Running for my Life by Joseph L. Lomong

Lomong(Thomas Nelson, 2012)

A non-fiction pick by Jean-Louis

The other day I decided to change up our featured book lists on the library catalogue home page and entered a search for immigrant and refugee stories. Many interesting titles came up in this search including Lawrence Hill’s “The Illegal” which is about a refugee from the fictional island country of Zantaroland who escapes the country of his birth partly because of his talent as a marathon runner. Lopez Lomong’s book, “Running for my Life,” is not a fiction–his is a true story of running for his life.

Lopez (Joseph) was born to a loving family in Sudan and one Sunday, he and most of the children in his village were kidnapped by rebels. As he writes in the book, it is at age six that young Joseph’s childhood ends. The rebels are intent on turning the kidnapped children into soldiers to fight in their civil war. Sadly, Joseph Lomong’s story of kidnap and exile is not unique. Unbeknownst to him at the time, Joseph was yet another of the “lost boys of Sudan.”

Through a combination of good luck and determination, Joseph and his “three angels” (fellow kidnapped boys) manage to escape the rebel camp and by running and hiding, manage to make their way into Kenya. There they join other children in a United Nations refugee camp at Kakuma. Years of living in limbo in the camp, on the edge of starvation and despair would follow.

The boredom of camp life was broken by sport–especially soccer and running. Young Joseph became very adept at the sport and at one point, he and several other boys get the chance to watch the Olympic games and so hatches the dreams of competition on the world stage.
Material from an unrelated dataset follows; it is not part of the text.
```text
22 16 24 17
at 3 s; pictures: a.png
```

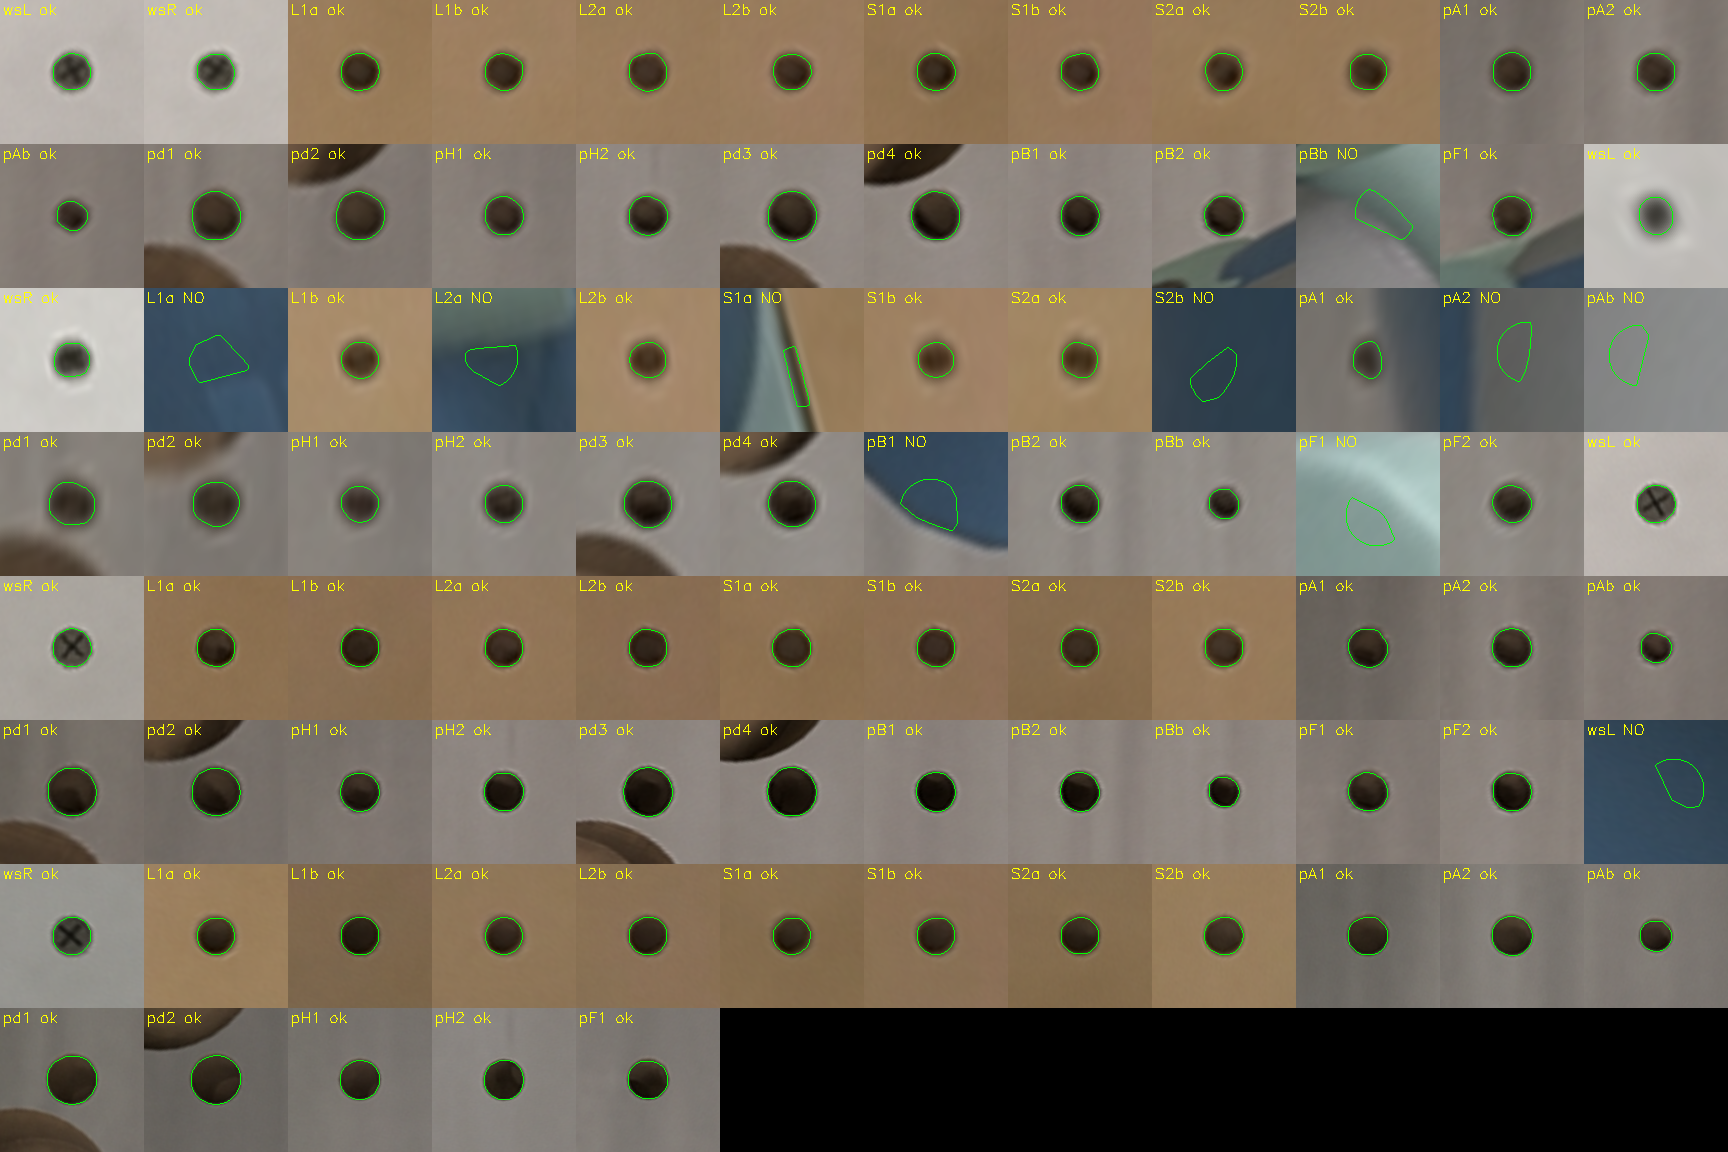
Lopez’s story continues as he is fortunate to be part of an American program to bring some of the lost Sudanese boys to the United States. In America, Lopez works hard, learns English, attends school, and continues to run. In high school and college he excels in cross country and track. Eventually he makes the US Olympic squad and in the Beijing games, he is chosen as the flag bearer for the American team.

The book is an exciting and gratifying read about one man’s journey, but it is emblematic of the passion and drive that many immigrants and refugees display if given the chance for a better life.